Oleh: Hendri Efendi
Pariwisata bukan hanya soal datang dan pergi, tapi tentang bagaimana kita merawat jati diri.
Di tengah gegap gempita pembangunan pariwisata nasional, nama Jemaja mungkin belum sefamiliar Bali atau Labuan Bajo. Tapi bagi siapa pun yang pernah menginjakkan kaki di pantai Padang Melang dengan garis pantainya yang membentang 8 kilometer akan mengerti bahwa Jemaja bukan sekadar tempat. Ia adalah pesan bahwa Indonesia menyimpan surga di balik diamnya daerah.
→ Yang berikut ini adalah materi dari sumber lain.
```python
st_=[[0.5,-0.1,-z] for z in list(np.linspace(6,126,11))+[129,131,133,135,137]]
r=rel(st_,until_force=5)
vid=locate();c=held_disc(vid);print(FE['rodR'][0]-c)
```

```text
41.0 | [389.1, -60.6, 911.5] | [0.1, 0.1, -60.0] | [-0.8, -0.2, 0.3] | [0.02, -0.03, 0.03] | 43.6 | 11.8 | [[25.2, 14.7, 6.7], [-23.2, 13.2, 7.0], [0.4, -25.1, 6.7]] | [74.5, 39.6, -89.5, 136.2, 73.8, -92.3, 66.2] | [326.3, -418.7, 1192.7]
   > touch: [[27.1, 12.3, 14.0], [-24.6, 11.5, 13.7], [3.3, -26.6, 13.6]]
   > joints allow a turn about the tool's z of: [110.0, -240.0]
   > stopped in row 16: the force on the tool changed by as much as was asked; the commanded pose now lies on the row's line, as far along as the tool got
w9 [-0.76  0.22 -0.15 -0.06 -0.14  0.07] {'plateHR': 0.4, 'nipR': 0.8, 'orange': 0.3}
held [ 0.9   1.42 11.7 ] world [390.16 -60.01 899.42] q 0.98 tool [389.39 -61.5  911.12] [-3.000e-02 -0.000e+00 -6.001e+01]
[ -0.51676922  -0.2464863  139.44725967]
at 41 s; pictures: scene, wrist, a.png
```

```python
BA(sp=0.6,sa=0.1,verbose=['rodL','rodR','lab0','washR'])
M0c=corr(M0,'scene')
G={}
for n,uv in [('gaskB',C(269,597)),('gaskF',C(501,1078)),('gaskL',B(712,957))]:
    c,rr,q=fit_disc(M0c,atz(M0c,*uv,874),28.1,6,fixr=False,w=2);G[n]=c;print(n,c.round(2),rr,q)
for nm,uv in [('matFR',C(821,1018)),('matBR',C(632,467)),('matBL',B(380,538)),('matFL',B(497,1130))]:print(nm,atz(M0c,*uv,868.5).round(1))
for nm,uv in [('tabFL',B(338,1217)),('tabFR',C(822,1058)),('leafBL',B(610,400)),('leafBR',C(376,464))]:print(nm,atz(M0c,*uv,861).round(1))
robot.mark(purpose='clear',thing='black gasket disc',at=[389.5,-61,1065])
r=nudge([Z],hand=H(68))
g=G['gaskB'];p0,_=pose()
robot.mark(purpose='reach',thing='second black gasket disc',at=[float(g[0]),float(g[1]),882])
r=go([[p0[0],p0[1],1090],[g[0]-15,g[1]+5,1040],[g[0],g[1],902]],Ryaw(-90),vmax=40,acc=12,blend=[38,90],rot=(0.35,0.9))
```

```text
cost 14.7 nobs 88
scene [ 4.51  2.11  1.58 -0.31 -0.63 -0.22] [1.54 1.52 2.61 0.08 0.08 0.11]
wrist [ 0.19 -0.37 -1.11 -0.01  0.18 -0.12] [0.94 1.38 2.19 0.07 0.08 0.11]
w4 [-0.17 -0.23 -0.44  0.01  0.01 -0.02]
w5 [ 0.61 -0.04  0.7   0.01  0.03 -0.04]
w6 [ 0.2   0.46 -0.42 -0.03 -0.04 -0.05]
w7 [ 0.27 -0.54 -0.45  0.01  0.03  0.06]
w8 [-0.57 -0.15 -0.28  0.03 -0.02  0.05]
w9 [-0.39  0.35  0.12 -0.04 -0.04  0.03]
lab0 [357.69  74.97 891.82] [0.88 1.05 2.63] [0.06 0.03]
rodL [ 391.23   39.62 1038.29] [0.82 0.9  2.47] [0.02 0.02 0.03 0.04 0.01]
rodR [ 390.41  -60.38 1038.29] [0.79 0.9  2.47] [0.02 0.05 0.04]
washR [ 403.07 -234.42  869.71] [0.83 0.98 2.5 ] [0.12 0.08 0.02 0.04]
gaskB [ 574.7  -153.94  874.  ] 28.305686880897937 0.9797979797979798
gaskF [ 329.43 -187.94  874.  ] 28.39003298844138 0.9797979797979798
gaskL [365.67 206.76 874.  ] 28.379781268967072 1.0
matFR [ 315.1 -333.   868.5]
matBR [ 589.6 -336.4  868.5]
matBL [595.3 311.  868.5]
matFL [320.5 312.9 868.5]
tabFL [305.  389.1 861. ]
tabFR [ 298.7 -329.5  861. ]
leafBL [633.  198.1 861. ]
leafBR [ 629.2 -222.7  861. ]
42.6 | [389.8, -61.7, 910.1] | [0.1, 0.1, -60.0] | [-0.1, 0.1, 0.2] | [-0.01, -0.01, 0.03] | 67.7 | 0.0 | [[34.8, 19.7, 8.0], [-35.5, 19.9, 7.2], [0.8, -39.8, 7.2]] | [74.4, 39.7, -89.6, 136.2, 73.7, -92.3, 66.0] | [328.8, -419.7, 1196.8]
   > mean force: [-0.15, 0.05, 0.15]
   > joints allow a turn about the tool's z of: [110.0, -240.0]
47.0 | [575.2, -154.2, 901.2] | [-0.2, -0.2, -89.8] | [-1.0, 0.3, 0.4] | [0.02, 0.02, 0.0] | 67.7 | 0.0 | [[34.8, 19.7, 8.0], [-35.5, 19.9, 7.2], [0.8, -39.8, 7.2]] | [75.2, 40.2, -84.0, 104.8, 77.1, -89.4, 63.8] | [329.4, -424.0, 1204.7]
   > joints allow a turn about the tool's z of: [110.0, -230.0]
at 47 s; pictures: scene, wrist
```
Namun pertanyaan pentingnya adalah apakah pembangunan wisata di Jemaja sudah berpijak pada akar yang benar? Apakah ia berjalan searah dengan nilai-nilai yang selama ini dijunjung tinggi bangsa Indonesia?
Di sinilah Pancasila seharusnya menjadi cahaya penuntun. Pembangunan pariwisata yang tidak berlandaskan Pancasila ibarat kapal yang kehilangan kompas berlayar jauh, tapi tak tahu ke mana tujuannya.
A. Membangun Tanpa Meninggalkan Nilai
Ketika kita bicara soal Pancasila, kita bicara tentang nilai-nilai yang sangat relevan untuk pembangunan yaitu Ketuhanan, Kemanusiaan, Persatuan, Kerakyatan, dan Keadilan Sosial.
Dalam konteks Jemaja, nilai-nilai ini tidak boleh hanya berhenti di dinding kantor-kantor pemerintah. Ia harus hadir dalam setiap keputusan dari bagaimana kawasan wisata dikelola, siapa yang terlibat, hingga bagaimana budaya lokal seperti kesenian Gubang dilestarikan.
Padang Melang bukan hanya tentang panorama. Ia adalah denyut hidup masyarakat pesisir yang harus diberdayakan. Begitu juga Gubang tarian mistis yang dulu sakral, kini nyaris terlupakan. Jika pembangunan datang tanpa keberpihakan pada budaya, maka Jemaja akan kehilangan ruhnya.